JetBrains' Holistic Approach to Collaborative AI
Neural Networks in the Pursuit of Cryptographic Vulnerabilities

While modern cryptography is built upon a foundation of mathematical perfection, the translation of these concepts into executable code often remains the weakest link. This vulnerability served as the catalyst for a recent study by zkSecurity, which deployed its proprietary AI pipeline to scrutinize CIRCL—Cloudflare's experimental cryptographic library. The effort yielded seven confirmed vulnerabilities, the majority of which were rewarded through the company's bug bounty program. However, the true value of this case lies not in the quantity of bugs discovered, but in the analysis of the cognitive capabilities of the models that found them.
The centerpiece of the audit was the discovery of a critical flaw within an encryption scheme governed by intricate access policies. In a flawless implementation, decryption should have been contingent upon a confluence of conditions—for instance, requiring a user's key to align simultaneously with a specific department and a particular geographic region. In essence, it was designed as a vault requiring the simultaneous turn of multiple keys.
However, a single-line coding error compromised the integrity of this "lock." It emerged that a single key sufficed for data access. The vulnerability was compounded by the fact that a service tag—which effectively functioned as the first mandatory key—was present in every token issued to users. Consequently, any access policy became moot: any key holder could decrypt any message. Cloudflare officially classified this incident as critical.
The distribution of labor among the tools was particularly telling. The most perilous vulnerability was unearthed by zkao, zkSecurity's proprietary AI agent specifically engineered for code auditing. The remaining six errors were split between Claude Opus 4.6 and GPT-5.3. Throughout the process, the researchers emphasized the indispensable nature of the "human-in-the-loop" paradigm. While the neural networks generated hypotheses and flagged suspicious code segments, human experts were required to verify actual exploitability and manage the disclosure process. At the current stage of technological evolution, the marginal cost of generating potential bug candidates has plummeted to near zero, yet the level of trust in raw AI-generated reports remains low.
An analysis of model behavior revealed several systemic idiosyncrasies, particularly regarding risk assessment. AI demonstrates a fundamental inability to accurately gauge the severity of its own findings. In most instances, models tend to catastrophize trivial errors while underestimating genuinely perilous attack vectors. A prime example was an attack on BLS (Boneh-Lynn-Shacham) aggregate signatures, which was erroneously classified as a medium-severity vulnerability. This confirms the thesis that criticality assessment is a contextual business process requiring human judgment, rather than a simple exercise in code pattern analysis.

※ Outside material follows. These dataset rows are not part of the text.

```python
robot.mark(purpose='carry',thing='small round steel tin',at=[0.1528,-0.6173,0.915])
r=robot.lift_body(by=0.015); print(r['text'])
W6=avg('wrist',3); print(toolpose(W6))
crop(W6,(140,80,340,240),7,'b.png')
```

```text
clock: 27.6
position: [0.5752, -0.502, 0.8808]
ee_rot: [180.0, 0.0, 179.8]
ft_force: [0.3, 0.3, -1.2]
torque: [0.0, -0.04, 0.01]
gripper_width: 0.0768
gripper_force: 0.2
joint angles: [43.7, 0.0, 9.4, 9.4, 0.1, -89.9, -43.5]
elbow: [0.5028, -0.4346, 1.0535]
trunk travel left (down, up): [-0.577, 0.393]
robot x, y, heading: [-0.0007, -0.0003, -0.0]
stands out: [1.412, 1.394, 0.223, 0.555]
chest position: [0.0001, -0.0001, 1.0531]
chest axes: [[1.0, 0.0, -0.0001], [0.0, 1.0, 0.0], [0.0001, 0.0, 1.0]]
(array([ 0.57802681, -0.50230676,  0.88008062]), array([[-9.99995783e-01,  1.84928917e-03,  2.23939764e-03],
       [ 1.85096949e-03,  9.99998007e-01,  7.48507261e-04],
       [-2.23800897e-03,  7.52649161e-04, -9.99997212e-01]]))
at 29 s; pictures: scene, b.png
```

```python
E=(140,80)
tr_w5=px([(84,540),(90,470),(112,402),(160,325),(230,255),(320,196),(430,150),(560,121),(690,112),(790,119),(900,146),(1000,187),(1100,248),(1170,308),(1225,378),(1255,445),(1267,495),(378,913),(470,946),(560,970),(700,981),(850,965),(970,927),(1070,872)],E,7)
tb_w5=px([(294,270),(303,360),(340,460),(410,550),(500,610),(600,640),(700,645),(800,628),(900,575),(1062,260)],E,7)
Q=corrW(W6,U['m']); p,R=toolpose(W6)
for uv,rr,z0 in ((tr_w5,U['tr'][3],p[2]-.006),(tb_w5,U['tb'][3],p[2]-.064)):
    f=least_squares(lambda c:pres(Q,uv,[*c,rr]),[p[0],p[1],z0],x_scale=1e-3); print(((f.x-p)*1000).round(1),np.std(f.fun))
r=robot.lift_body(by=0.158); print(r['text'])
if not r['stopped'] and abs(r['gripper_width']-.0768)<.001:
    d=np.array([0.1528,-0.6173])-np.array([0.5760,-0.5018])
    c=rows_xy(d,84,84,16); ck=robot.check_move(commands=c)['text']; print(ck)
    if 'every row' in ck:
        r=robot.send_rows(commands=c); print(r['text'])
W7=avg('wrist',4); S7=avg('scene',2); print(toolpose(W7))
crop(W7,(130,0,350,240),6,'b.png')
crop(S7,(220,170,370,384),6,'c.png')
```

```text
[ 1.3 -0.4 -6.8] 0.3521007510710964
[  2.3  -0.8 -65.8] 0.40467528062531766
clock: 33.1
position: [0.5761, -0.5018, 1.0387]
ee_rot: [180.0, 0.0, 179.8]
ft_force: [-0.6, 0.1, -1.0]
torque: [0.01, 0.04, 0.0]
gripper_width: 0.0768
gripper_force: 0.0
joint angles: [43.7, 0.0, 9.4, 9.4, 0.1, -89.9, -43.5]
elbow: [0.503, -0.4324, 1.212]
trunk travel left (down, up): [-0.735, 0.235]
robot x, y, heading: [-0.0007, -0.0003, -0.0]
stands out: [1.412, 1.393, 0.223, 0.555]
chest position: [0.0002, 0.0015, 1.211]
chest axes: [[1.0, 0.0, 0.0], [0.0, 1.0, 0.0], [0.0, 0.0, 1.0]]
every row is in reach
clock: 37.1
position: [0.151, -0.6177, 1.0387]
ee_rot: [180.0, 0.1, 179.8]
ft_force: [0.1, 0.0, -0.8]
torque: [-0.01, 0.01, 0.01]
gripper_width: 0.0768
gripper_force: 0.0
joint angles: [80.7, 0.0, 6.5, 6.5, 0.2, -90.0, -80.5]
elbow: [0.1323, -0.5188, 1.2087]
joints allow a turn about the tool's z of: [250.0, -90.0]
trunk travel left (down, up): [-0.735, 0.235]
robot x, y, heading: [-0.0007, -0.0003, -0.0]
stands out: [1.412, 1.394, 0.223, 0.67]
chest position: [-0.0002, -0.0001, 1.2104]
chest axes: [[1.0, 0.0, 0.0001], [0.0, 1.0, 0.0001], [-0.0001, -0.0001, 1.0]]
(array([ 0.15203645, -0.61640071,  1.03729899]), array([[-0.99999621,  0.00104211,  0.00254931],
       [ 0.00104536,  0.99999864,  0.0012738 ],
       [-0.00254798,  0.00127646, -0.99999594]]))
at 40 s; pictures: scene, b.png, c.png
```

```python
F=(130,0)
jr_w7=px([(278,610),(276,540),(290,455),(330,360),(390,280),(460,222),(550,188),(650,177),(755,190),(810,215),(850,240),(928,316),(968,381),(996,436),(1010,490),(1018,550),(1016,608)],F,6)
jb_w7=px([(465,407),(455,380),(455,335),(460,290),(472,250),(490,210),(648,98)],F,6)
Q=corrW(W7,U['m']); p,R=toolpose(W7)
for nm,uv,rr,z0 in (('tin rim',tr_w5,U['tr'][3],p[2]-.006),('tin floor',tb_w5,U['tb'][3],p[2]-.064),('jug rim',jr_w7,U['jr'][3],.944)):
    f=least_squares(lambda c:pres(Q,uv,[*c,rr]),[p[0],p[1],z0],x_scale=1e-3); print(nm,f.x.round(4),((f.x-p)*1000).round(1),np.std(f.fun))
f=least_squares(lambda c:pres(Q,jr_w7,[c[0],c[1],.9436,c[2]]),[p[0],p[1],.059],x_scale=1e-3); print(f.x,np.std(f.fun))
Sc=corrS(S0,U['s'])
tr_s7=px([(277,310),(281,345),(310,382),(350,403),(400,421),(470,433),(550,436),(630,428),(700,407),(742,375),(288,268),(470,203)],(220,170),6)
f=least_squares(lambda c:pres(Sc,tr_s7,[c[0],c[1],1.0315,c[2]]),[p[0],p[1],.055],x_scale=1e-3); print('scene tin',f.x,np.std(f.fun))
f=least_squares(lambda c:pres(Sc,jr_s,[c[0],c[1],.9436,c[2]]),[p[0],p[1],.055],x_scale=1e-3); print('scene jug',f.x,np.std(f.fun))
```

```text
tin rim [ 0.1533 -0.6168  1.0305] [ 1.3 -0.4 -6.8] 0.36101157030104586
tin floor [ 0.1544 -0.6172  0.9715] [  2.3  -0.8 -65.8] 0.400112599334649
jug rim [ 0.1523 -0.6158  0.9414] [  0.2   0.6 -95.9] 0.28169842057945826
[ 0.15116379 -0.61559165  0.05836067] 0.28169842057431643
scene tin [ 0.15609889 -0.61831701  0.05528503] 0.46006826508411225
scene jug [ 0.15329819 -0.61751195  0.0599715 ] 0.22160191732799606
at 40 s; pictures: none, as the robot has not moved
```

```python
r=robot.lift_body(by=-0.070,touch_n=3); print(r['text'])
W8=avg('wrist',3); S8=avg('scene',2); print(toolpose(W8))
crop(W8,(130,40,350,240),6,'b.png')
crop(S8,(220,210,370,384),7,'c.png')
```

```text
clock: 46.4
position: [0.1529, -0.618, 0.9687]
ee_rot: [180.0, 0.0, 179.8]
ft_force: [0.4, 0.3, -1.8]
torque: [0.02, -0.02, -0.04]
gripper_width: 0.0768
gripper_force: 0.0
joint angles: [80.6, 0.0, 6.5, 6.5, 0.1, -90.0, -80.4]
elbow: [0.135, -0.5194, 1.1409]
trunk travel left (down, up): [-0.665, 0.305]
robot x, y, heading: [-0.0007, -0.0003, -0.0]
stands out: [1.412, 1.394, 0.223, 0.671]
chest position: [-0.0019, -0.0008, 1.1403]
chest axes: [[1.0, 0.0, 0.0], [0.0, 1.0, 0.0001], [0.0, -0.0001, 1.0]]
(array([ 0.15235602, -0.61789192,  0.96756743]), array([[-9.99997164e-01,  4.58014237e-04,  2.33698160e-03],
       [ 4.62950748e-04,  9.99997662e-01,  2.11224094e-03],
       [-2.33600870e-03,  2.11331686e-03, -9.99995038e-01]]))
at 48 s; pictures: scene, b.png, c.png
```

Another critical takeaway was the extreme volatility in model performance. During the initial scanning phase, Claude Opus 4.6 played the dominant role, while GPT-5.3 served merely as a reviewer. However, a few weeks later, following updates to Opus 4.7 and GPT-5.4, the situation reversed: GPT became the primary generator of findings, and Claude shifted into a verification role.
This phenomenon suggests that leadership in the realm of automated code analysis can shift with a single model release. For the professional community, this renders brand loyalty to a specific LLM obsolete. An effective pipeline must be modular and agile, allowing for the rapid swapping of "intelligence" layers based on real-time performance metrics.